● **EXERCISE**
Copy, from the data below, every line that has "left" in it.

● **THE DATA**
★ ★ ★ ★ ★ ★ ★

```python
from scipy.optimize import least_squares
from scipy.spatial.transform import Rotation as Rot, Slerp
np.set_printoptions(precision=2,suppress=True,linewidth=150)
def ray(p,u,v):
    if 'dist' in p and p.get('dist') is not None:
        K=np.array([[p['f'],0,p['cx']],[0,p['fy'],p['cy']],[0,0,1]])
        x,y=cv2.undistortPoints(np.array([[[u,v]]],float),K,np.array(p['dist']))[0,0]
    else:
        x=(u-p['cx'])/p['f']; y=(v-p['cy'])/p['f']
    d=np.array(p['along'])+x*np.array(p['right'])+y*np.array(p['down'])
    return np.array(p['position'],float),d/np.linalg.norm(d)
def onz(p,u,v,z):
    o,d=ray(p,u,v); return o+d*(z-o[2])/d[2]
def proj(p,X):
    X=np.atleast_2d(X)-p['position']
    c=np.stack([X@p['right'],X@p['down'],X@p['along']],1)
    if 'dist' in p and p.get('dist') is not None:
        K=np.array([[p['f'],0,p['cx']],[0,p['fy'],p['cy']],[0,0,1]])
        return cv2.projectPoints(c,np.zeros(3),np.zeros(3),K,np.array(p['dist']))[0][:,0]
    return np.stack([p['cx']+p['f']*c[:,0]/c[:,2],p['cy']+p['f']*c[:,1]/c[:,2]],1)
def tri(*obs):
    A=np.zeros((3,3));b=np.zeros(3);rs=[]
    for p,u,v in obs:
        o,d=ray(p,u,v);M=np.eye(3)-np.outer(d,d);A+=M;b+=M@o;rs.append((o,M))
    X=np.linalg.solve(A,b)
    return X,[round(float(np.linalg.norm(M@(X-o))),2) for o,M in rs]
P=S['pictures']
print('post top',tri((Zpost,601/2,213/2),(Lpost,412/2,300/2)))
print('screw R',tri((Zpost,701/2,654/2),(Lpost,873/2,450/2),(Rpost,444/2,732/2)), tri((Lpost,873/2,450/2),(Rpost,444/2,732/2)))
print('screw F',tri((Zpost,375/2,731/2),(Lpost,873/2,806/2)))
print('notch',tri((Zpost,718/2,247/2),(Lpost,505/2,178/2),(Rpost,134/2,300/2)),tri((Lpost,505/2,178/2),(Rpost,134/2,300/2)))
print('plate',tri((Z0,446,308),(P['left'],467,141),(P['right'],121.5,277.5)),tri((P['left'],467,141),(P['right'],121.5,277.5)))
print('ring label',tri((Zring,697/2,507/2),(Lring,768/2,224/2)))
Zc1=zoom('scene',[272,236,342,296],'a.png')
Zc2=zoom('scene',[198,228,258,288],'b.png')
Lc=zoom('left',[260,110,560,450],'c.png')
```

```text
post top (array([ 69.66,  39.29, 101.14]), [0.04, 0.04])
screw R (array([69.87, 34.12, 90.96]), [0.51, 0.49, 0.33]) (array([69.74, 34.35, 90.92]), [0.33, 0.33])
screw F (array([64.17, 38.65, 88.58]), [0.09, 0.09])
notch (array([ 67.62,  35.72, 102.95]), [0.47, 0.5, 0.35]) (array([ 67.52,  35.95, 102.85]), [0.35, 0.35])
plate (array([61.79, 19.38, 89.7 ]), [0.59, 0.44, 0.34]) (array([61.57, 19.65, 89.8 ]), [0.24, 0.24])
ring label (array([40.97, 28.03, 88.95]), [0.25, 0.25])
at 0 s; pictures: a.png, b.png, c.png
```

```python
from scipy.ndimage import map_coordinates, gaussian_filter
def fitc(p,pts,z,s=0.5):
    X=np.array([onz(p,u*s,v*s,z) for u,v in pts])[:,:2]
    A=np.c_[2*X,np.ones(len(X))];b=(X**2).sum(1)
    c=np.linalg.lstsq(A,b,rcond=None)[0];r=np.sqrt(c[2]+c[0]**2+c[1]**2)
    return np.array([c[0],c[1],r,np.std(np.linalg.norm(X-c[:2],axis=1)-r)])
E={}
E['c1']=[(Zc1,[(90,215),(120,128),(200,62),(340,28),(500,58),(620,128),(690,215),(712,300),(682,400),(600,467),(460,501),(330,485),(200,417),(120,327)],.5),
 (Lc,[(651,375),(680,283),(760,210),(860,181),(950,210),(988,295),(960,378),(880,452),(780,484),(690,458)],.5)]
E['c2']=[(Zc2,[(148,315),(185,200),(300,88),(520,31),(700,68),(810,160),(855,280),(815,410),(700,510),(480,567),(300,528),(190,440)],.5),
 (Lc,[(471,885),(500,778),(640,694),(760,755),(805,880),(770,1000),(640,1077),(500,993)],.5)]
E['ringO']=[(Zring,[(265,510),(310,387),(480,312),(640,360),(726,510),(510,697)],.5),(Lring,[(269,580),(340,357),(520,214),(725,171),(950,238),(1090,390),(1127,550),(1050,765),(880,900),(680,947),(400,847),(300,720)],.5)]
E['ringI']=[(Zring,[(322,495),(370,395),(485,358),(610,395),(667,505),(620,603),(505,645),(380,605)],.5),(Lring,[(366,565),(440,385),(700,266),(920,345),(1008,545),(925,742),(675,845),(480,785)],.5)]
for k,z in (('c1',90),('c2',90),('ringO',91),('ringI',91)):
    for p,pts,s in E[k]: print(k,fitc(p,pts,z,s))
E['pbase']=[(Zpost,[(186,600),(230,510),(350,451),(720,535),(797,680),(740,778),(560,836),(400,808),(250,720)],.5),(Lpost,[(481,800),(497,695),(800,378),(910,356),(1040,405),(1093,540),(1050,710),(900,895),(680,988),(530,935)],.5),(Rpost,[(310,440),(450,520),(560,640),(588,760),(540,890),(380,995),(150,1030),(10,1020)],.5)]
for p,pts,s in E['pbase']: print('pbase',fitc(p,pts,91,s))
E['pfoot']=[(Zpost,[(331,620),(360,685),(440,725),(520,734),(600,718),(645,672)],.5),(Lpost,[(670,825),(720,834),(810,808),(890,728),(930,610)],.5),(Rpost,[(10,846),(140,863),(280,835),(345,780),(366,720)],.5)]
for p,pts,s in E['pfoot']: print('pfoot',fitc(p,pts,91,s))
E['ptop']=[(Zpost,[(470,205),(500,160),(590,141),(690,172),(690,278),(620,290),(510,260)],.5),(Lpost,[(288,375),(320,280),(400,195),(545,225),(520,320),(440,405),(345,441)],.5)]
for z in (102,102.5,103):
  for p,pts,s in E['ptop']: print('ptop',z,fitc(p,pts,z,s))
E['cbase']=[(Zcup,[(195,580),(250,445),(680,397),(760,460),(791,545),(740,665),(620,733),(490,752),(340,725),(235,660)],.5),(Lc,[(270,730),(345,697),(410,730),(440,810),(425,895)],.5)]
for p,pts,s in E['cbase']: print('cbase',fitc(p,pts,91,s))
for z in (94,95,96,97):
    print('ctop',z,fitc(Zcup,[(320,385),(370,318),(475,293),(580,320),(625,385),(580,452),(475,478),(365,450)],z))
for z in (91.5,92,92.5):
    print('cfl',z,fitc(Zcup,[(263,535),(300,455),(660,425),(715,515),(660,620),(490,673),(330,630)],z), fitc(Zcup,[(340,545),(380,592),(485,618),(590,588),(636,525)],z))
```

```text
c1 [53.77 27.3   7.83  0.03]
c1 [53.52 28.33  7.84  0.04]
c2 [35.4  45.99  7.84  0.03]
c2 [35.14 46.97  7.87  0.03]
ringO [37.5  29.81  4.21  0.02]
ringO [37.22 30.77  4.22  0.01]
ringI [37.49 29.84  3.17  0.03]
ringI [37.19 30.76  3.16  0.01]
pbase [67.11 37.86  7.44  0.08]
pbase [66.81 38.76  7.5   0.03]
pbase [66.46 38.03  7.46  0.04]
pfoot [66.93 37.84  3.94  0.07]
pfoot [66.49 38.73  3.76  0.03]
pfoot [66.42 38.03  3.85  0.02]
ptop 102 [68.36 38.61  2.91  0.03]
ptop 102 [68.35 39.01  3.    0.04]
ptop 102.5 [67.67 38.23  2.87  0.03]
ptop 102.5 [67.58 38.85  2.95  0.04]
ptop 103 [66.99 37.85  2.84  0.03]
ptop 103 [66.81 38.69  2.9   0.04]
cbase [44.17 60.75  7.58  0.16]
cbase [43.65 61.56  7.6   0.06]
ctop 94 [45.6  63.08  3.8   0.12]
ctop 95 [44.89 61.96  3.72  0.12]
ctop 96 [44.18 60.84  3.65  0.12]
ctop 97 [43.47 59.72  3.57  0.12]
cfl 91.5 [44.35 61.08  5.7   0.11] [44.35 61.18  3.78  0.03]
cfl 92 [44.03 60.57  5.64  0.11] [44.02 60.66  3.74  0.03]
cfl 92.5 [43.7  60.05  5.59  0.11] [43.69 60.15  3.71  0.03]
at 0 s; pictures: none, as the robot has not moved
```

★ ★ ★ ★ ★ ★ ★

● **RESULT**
print('plate',tri((Z0,446,308),(P['left'],467,141),(P['right'],121.5,277.5)),tri((P['left'],467,141),(P['right'],121.5,277.5)))
Lc=zoom('left',[260,110,560,450],'c.png')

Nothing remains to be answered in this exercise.